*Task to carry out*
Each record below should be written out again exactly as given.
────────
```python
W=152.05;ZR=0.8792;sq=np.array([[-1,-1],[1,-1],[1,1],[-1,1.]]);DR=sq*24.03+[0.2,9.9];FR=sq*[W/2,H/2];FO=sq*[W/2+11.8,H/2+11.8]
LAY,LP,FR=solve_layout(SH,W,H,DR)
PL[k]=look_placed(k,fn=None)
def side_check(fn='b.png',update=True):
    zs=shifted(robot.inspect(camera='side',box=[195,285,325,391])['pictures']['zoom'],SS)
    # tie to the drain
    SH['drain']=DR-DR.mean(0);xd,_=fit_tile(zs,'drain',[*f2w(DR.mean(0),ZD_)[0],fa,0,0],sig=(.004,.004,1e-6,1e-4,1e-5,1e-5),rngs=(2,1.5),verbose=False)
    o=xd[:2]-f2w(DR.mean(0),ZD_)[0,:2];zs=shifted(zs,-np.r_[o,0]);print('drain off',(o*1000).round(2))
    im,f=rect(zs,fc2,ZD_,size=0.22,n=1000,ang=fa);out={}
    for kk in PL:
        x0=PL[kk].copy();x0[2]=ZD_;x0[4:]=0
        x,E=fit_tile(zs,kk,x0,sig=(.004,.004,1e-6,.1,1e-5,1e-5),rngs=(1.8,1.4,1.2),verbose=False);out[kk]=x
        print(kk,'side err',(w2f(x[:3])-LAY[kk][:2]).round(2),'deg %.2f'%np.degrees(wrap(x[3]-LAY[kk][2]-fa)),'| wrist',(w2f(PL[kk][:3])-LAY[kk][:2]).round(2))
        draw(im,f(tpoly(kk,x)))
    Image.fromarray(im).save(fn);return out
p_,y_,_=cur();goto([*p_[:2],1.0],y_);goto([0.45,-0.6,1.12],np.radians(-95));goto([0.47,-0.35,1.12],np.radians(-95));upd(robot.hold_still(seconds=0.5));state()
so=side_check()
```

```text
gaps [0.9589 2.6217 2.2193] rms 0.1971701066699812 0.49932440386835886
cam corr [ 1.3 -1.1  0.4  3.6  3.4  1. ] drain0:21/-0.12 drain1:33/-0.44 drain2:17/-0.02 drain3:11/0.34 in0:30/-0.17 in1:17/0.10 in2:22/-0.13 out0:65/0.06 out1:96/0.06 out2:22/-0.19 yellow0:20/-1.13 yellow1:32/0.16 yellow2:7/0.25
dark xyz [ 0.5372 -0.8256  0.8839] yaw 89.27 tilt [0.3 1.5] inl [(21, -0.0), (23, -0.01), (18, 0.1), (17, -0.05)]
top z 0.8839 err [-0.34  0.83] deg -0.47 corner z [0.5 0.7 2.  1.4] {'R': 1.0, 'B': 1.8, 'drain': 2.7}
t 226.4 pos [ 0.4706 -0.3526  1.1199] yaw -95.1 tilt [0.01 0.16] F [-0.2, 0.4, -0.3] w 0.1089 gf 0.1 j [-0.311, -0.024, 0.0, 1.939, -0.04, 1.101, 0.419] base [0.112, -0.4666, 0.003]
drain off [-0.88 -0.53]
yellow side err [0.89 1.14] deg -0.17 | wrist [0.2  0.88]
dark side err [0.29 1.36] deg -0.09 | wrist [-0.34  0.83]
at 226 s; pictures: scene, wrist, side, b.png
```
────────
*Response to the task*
```python
W=152.05;ZR=0.8792;sq=np.array([[-1,-1],[1,-1],[1,1],[-1,1.]]);DR=sq*24.03+[0.2,9.9];FR=sq*[W/2,H/2];FO=sq*[W/2+11.8,H/2+11.8]
LAY,LP,FR=solve_layout(SH,W,H,DR)
PL[k]=look_placed(k,fn=None)
def side_check(fn='b.png',update=True):
    zs=shifted(robot.inspect(camera='side',box=[195,285,325,391])['pictures']['zoom'],SS)
    # tie to the drain
    SH['drain']=DR-DR.mean(0);xd,_=fit_tile(zs,'drain',[*f2w(DR.mean(0),ZD_)[0],fa,0,0],sig=(.004,.004,1e-6,1e-4,1e-5,1e-5),rngs=(2,1.5),verbose=False)
    o=xd[:2]-f2w(DR.mean(0),ZD_)[0,:2];zs=shifted(zs,-np.r_[o,0]);print('drain off',(o*1000).round(2))
    im,f=rect(zs,fc2,ZD_,size=0.22,n=1000,ang=fa);out={}
    for kk in PL:
        x0=PL[kk].copy();x0[2]=ZD_;x0[4:]=0
        x,E=fit_tile(zs,kk,x0,sig=(.004,.004,1e-6,.1,1e-5,1e-5),rngs=(1.8,1.4,1.2),verbose=False);out[kk]=x
        print(kk,'side err',(w2f(x[:3])-LAY[kk][:2]).round(2),'deg %.2f'%np.degrees(wrap(x[3]-LAY[kk][2]-fa)),'| wrist',(w2f(PL[kk][:3])-LAY[kk][:2]).round(2))
        draw(im,f(tpoly(kk,x)))
    Image.fromarray(im).save(fn);return out
p_,y_,_=cur();goto([*p_[:2],1.0],y_);goto([0.45,-0.6,1.12],np.radians(-95));goto([0.47,-0.35,1.12],np.radians(-95));upd(robot.hold_still(seconds=0.5));state()
so=side_check()
```

```text
gaps [0.9589 2.6217 2.2193] rms 0.1971701066699812 0.49932440386835886
cam corr [ 1.3 -1.1  0.4  3.6  3.4  1. ] drain0:21/-0.12 drain1:33/-0.44 drain2:17/-0.02 drain3:11/0.34 in0:30/-0.17 in1:17/0.10 in2:22/-0.13 out0:65/0.06 out1:96/0.06 out2:22/-0.19 yellow0:20/-1.13 yellow1:32/0.16 yellow2:7/0.25
dark xyz [ 0.5372 -0.8256  0.8839] yaw 89.27 tilt [0.3 1.5] inl [(21, -0.0), (23, -0.01), (18, 0.1), (17, -0.05)]
top z 0.8839 err [-0.34  0.83] deg -0.47 corner z [0.5 0.7 2.  1.4] {'R': 1.0, 'B': 1.8, 'drain': 2.7}
t 226.4 pos [ 0.4706 -0.3526  1.1199] yaw -95.1 tilt [0.01 0.16] F [-0.2, 0.4, -0.3] w 0.1089 gf 0.1 j [-0.311, -0.024, 0.0, 1.939, -0.04, 1.101, 0.419] base [0.112, -0.4666, 0.003]
drain off [-0.88 -0.53]
yellow side err [0.89 1.14] deg -0.17 | wrist [0.2  0.88]
dark side err [0.29 1.36] deg -0.09 | wrist [-0.34  0.83]
at 226 s; pictures: scene, wrist, side, b.png
```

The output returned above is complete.